Saturday 16 December 2006

Toobin: Cruelty-free execution is difficult


Florida prisoner's 34-minute death prompts moratorium


California judge calls injection method unconstitutional

CNN expert says Supreme Court will ultimately have to rule

PALO ALTO, California (CNN)

-- After it took 34 minutes for an inmate in Florida to die by injection, Gov. Jeb Bush on Friday ordered a moratorium on all executions in the state. Meanwhile, a federal judge in California ruled Friday that lethal injection could be unconstitutionally cruel and unusual punishment and stopped executions in that state.

CNN senior legal analyst Jeffrey Toobin discussed the meaning of these developments with CNN anchor Wolf Blitzer on "The Situation Room."

BLITZER: Jeff, let's talk about the decision by Florida Gov. Jeb Bush to issue a moratorium, a suspension of all executions in the state of Florida after one prisoner who was executed, it took him more than a half an hour to use the lethal injection to kill him.

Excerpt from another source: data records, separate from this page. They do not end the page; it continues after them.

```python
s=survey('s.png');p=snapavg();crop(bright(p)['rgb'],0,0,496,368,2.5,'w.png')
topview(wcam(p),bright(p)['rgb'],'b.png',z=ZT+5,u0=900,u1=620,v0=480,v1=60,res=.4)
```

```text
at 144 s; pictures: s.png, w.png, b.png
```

TOOBIN: This is the culmination of something that's been building for several years. The lethal injection was invented as a supposedly more humane alternative to the gas chamber, which replaced electrocution, which replaced hanging.

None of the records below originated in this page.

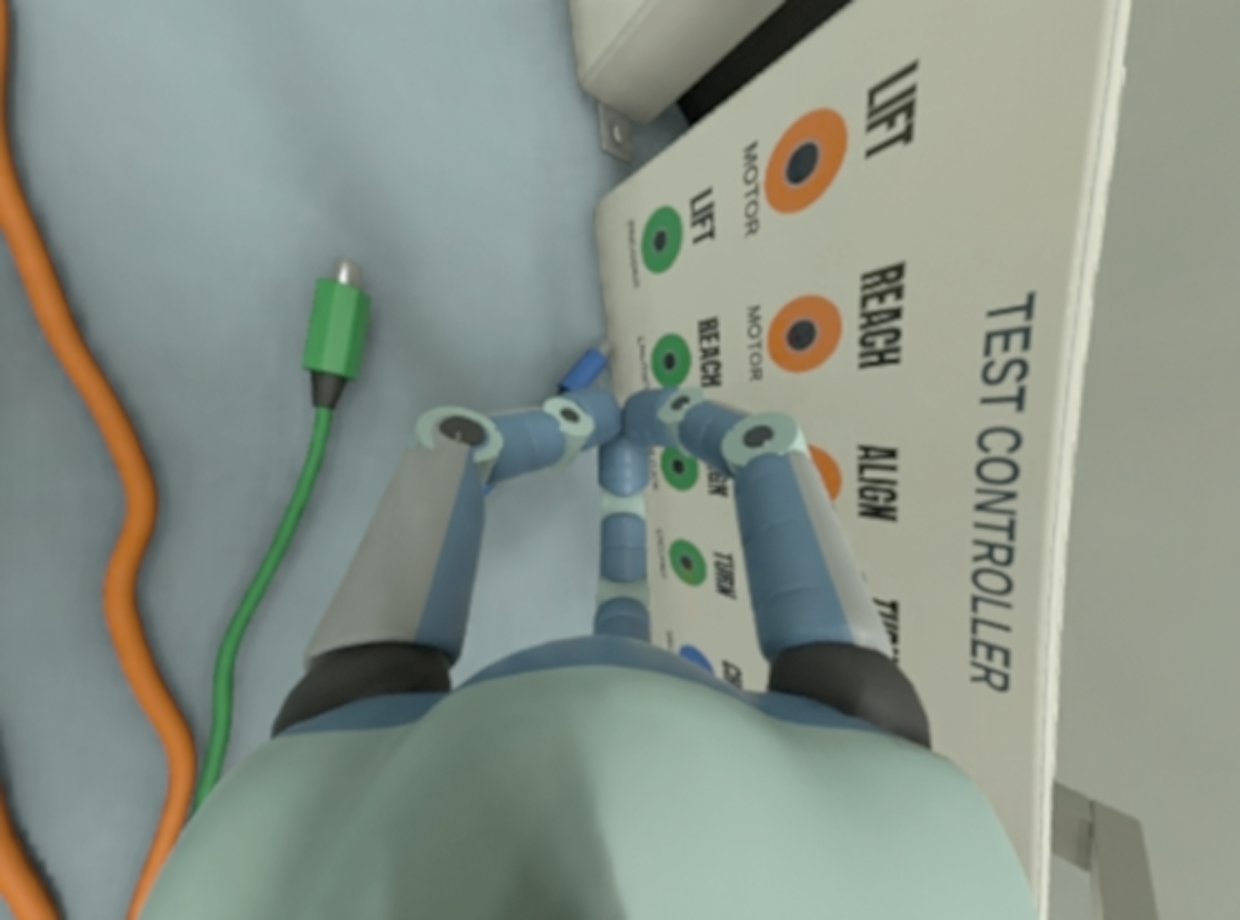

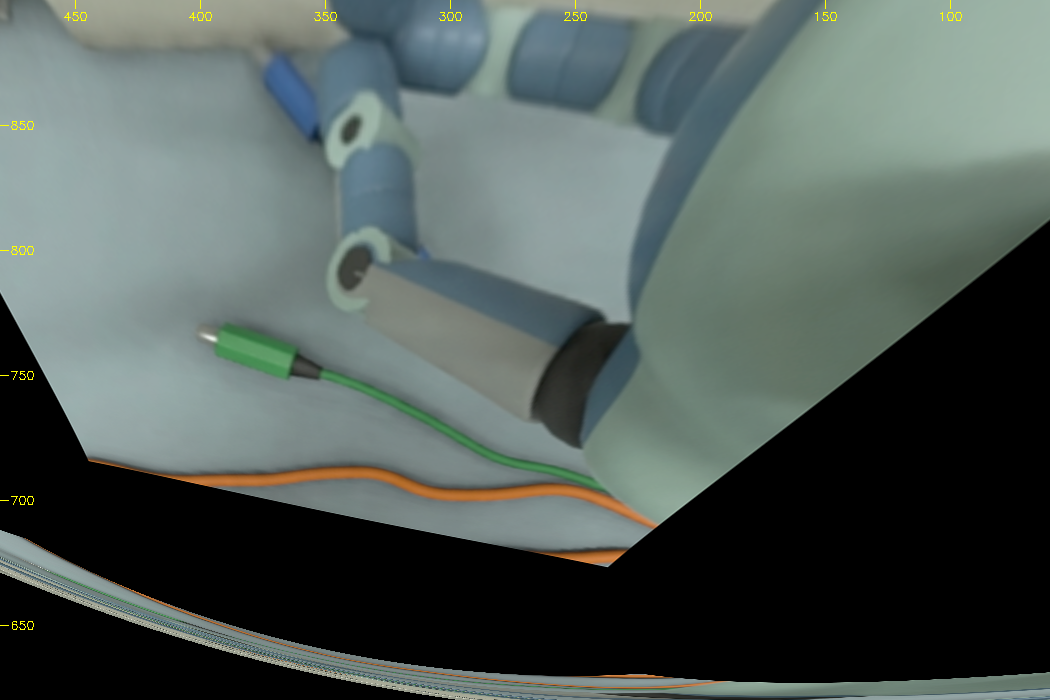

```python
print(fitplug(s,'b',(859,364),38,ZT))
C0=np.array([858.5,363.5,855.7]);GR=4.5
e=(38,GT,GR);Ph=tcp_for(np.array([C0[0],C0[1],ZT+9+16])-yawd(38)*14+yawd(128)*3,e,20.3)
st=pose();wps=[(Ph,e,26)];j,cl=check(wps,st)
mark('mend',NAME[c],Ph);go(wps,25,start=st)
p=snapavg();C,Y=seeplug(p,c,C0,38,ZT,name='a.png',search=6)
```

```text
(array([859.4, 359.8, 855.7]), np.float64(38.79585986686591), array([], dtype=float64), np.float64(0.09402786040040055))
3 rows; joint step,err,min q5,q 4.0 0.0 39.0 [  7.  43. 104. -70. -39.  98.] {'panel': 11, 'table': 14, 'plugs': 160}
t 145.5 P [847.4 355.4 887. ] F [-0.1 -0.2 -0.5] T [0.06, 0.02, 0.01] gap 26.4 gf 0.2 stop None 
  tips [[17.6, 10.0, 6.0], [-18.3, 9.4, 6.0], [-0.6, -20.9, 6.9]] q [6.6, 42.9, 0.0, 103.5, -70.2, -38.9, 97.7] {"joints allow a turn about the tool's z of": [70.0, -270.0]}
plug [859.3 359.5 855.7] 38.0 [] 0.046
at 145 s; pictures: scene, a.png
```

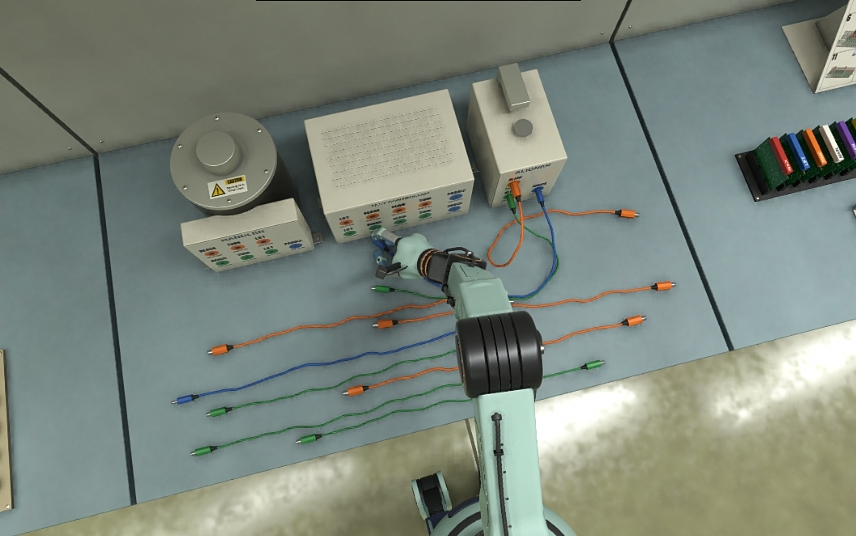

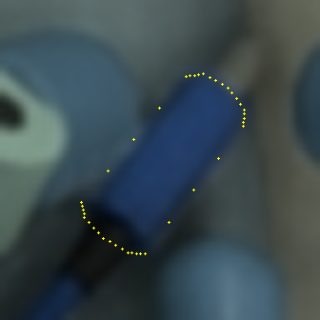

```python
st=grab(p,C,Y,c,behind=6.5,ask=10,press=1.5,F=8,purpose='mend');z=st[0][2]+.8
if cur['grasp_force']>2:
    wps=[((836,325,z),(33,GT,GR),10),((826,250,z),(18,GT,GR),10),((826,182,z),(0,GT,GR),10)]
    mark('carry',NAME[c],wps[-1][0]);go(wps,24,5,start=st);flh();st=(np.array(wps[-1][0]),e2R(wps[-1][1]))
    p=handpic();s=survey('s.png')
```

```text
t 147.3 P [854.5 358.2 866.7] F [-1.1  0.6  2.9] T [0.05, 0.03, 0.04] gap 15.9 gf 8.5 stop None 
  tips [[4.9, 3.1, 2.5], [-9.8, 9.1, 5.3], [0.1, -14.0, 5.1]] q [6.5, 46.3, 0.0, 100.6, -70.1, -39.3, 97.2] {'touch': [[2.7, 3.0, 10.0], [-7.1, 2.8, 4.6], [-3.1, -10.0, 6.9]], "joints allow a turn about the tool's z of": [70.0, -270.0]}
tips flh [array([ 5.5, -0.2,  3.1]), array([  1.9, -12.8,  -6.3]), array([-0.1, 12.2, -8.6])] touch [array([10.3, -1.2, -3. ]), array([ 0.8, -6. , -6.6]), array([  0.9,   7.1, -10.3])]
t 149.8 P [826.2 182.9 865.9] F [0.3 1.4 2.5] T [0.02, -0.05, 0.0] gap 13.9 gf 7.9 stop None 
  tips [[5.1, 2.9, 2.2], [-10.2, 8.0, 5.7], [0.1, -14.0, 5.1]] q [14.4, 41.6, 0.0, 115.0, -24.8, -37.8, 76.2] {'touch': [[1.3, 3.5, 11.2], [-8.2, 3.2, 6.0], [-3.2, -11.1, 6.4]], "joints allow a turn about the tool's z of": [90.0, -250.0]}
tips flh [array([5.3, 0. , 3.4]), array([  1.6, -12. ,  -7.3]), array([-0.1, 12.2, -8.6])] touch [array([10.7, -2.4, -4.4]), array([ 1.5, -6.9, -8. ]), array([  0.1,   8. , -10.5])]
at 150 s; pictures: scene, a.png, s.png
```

And it turns out, this is simply a lot harder to do than people expected. And one of the chemicals used in lethal injections in this country has been banned for veterinarians to put animals to sleep because of its supposed cruelty.

This is filtering through the legal system. ... The executions aren't going well, so the courts are now having a struggle with this issue once again.

BLITZER: And the constitutional issue is that, presumably, the person about to be executed was going through an unreasonable amount of torture or suffering. Is that the issue?

TOOBIN: Exactly. The Eighth Amendment prohibits cruel and unusual punishment. The Supreme Court has held that that doesn't mean that you can't execute people. The court has said many times that executions are legal, but they have never said what kinds of executions are legally permissible.

And what seems very likely to happen as a result of these latest series of controversies, both legal and political, that is, the decision in California and the political decision by Gov. Bush, is that the Supreme Court is going to have to deal with this issue because so many states have lethal injection now, and it is now just not clear whether that constitutes cruel and unusual punishment.

BLITZER: The federal judge in California issued his ruling opposing a moratorium on executions in California, saying that that state's lethal injection method is unconstitutional. Implementation of lethal injection is broken, Judge Jeremy Fogel said in San Jose. But he also said it can be fixed.

So that means, I would surmise, that they have to come up with a better way, a better lethal injection or some other way of executing prisoners.

TOOBIN: It turns out that it's actually hard to kill someone in a humane way. It seems odd to say it, but it is just harder than you might -- than those of us who are not scientists might -- expect.

And cases like this are filtering all through the legal system. The judge in California decided this one today, but there's a case in Tennessee. There are cases in Florida.

In fact, most prisoners who are on the verge of execution because -- with the use of lethal injection, which is overwhelmingly the choice of the 38 states that have the death penalty -- are challenging their execution on this ground, and the Supreme Court in the next year or so almost certainly is going to have to take up this issue, which it has not yet done.